Steve Jobs with the iPad in 2010. Critics say Apple’s power has now become destructive. Picture: Paul Sakuma/AP
Steve Jobs with the iPad in 2010. Critics say Apple’s power has now become destructive. Picture: Paul Sakuma/AP

By this point, Apple’s cultural influence reached well beyond tech and into Hollywood. Apple TV+, the premium streaming service, had produced one bona fide phenomenon, the fish-out-of-water sitcom Ted Lasso. Throughout the rest of the division, though, artist types began to lodge complaints that would have sounded eerily similar to any iPhone developer, describing a company willing to massively overspend or shutter projects for reasons that seemed arbitrary, unclear, or plain weird.

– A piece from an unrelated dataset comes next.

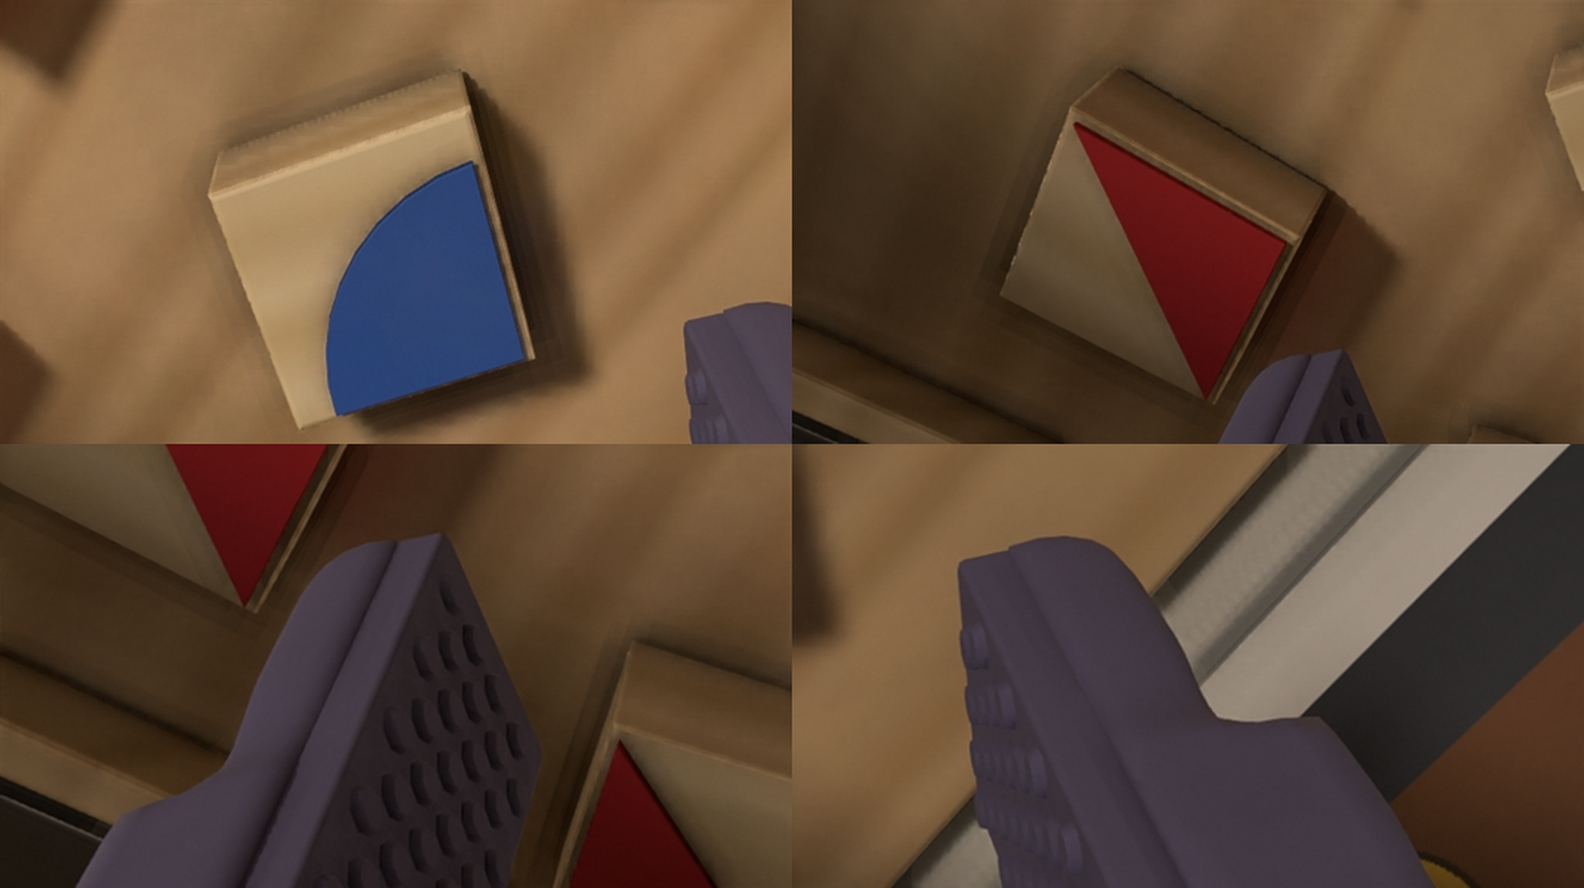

Part of what had weakened Epic’s case, as the federal prosecutors understood it, was that Google’s app store has comparable platform fees and rules but many more people use it. That is to say, it wasn’t clear Apple even had a monopoly on the app store market. (Epic had sued Google, too, and a jury ruled in its favour in 2023. Google is appealing the verdict.)

Ecosystem control

In crafting its case against Apple, the DOJ widened the aperture, focusing on how Apple’s controls over its ecosystem have enabled it to dominate what the complaint described as the “performance smartphone market”, where the government claimed its share of US revenue is more than 70%.

The DOJ’s ultimate point was that Apple’s integrated hardware, software and App Store suppress competition by making it almost impossible to leave for rival equivalents. Migrating your life from an iPhone to an Android device is hard enough while keeping your personal data and purchased content. Never mind if you’ve paid for a gaggle of other expensive Apple devices and subscriptions too.

The DOJ complaint, filed in March, also targeted the role Apple played in allegedly hamstringing its competition to create that situation. For instance, Apple limits the ability of third-party smartwatches to stay continuously connected to the iPhone in certain situations, making them work slightly less slickly than an Apple Watch.

The lawsuit will take years, but the DOJ’s successful case against Google shows how high the stakes are. The US government is considering asking a judge to break up the search giant and could do the same to Apple if it prevails. Even if the case is dismissed, the lawsuit still might signal that Apple’s leadership is fading. Anticompetitive behaviour, after all, is sometimes a symptom of a company that’s run out of ideas.

“It’s not the Apple that once pushed the boundaries of technology and design,” Spotify CEO Daniel Ek wrote earlier this year.

“This is a company resting, not breaking any new ground, and turning its back on the principles that once made it the shining example of innovation.”

Apple is aware of this shift in perception. This spring it aired and then quickly stopped promoting an ad, ‘Crush’, that seemed to capture the sense among critics that Apple’s power had become destructive.

‘Crush’ opens with a mammoth hydraulic press bearing down on a pyramid of real-life creative tools. Under the press are a piano, a guitar, a trumpet; an easel with bottles of paint; a clay bust; a chess set; record player; camera lenses; and a stack of notebooks.

As Sonny & Cher’s ‘All I Ever Need Is You’ plays, the press lowers, squeezing all inside into colourful dust. Then the press is raised to reveal Apple’s new iPad. It’s thinner than the last model.